N⁶-methyladenosine (m⁶A) is the most abundant mRNA nucleotide modification and regulates critical aspects of cellular physiology and differentiation. m⁶A is thought to mediate its effects through a complex network of interactions between different m⁶A sites and three functionally distinct cytoplasmic YTHDF m⁶A-binding proteins (DF1, DF2, and DF3). In contrast to the prevailing model, we show that DF proteins bind the same m⁶A-modified mRNAs rather than different mRNAs. Furthermore, we find that DF proteins do not induce translation in HeLa cells. Instead, the DF paralogs act redundantly to mediate mRNA degradation and cellular differentiation. The ability of DF proteins to regulate stability and differentiation becomes evident only when all three DF paralogs are depleted simultaneously. Our study reveals a unified model of m⁶A function in which all m⁶A-modified mRNAs are subjected to the combined action of YTHDF proteins in proportion to the number of m⁶A sites.

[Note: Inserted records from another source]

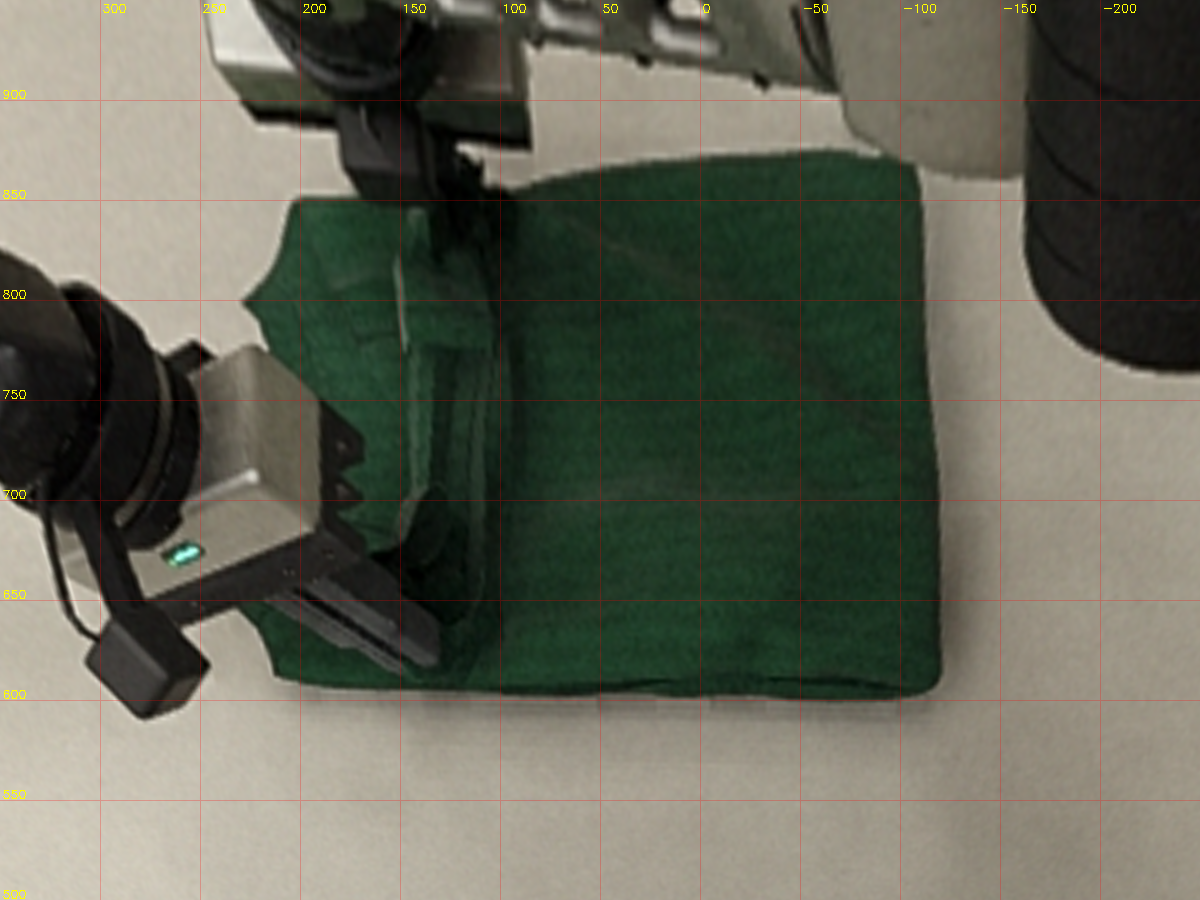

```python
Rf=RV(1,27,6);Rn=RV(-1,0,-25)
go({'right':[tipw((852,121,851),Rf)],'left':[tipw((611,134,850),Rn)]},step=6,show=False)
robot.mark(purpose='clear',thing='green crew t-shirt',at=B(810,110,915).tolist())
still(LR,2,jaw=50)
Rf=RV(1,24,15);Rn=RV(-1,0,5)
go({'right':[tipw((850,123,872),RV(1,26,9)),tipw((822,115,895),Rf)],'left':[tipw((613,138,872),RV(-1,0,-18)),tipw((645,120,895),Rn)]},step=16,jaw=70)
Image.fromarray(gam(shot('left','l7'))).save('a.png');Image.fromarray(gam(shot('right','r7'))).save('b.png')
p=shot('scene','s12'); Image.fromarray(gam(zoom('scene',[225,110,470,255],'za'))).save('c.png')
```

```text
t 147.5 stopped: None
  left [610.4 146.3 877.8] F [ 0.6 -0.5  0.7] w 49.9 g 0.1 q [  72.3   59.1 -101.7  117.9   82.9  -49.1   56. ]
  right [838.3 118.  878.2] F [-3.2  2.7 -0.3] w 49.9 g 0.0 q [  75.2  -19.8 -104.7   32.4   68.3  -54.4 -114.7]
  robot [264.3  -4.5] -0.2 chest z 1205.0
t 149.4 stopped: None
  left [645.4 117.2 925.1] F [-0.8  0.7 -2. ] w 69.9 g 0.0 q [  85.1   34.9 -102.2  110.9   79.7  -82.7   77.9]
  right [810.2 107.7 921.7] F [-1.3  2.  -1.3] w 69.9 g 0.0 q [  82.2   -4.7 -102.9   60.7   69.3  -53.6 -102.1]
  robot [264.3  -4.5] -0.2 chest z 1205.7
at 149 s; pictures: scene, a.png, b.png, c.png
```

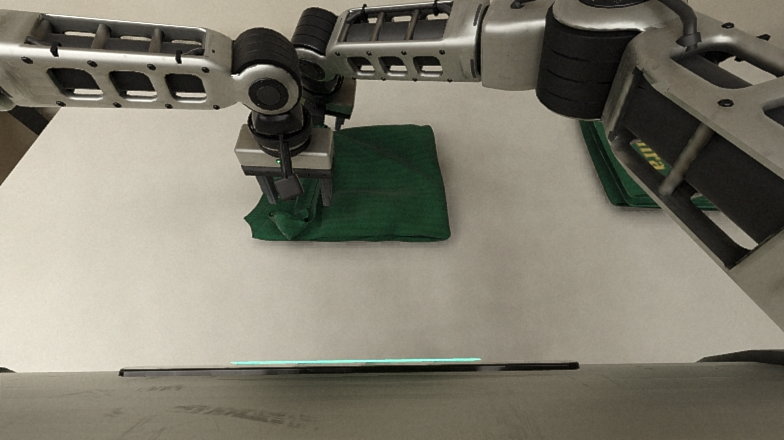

N ⁶ -甲基腺苷 (m ⁶ A) 是最丰富的 mRNA 核苷酸修饰，调节细胞生理学和分化的关键方面。 m ⁶ A 被认为通过不同 m ⁶ A 位点和三个功能不同的细胞质 YTHDF m ⁶ A 结合蛋白（DF1、DF2 和 DF3）之间相互作用的复杂网络来介导其作用。与流行的模型相反，我们发现 DF 蛋白结合相同的 m ⁶ A 修饰的 mRNA，而不是不同的 mRNA。此外，我们发现 DF 蛋白不会诱导 HeLa 细胞中的翻译。相反，DF 旁系同源物冗余地发挥作用来介导 mRNA 降解和细胞分化。仅当所有三种 DF 旁系同源物同时耗尽时，DF 蛋白调节稳定性和分化的能力才变得明显。我们的研究揭示了 m ⁶ A 功能的统一模型，其中所有 m ⁶ A 修饰的 mRNA 均受到 YTHDF 蛋白的联合作用，与 m ⁶ A 位点的数量成比例。